Note: The form of the order is subject to the entry of the order in the Court’s records.

IT IS NOTED that publication of this judgment by this Court under the pseudonym Redford & Redford has been approved by the Chief Justice pursuant to s 121(9)(g) of the Family Law Act 1975 (Cth).

Note: This copy of the Court’s Reasons for Judgment may be subject to review to remedy minor typographical or grammatical errors (r 17.02A(b) of the Family Law Rules 2004 (Cth)), or to record a variation to the order pursuant to r 17.02 Family Law Rules 2004 (Cth).

FAMILY COURT OF AUSTRALIA AT NEWCASTLE

FILE NUMBER: NCC 2484 of 2013

Ms Redford

Applicant

And

Mr Redford

Respondent

And

Independent Children’s Lawyer

REASONS FOR JUDGMENT

Introduction

  1. These proceedings concern parenting orders for the three children of the applicant mother and respondent father under Part VII of the Family Law Act 1975 (Cth) (“the Act”).

  2. The three children were born in 2006, 2010, and 2011 and, at the time of trial, were aged eleven, seven, and six years respectively. The eldest and youngest children are hampered by numerous cognitive impairments.

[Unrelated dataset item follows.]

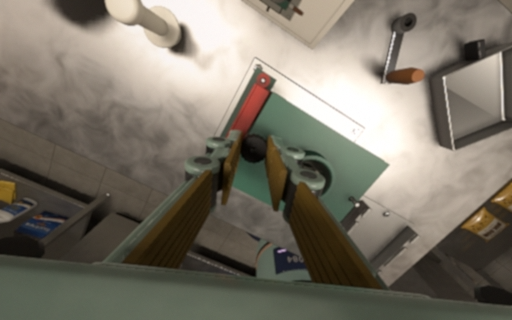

  3. Regrettably, both for the children and the parties, several past attempts to quell this dispute have failed. The father remains convinced the children are at unacceptable risk of harm in the mother’s care but, when offered the chance to lead evidence at trial to prove the nature and gravamen of the risk, he eschewed the opportunity and declined to participate. That left the mother as the only active party and, with the Independent Children’s Lawyer’s endorsement, the adoption of her uncontested proposal for the children became inevitable.

History

  1. The parties separated in June 2012, though they both continued to live in the family home until December 2012, when the father asked the mother to leave. The father remained in occupation of the family home and was then the children’s primary carer. The parties reached agreement over the time the children would spend with the mother in fortnightly cycles, which typically entailed two days in one week and three days in the next.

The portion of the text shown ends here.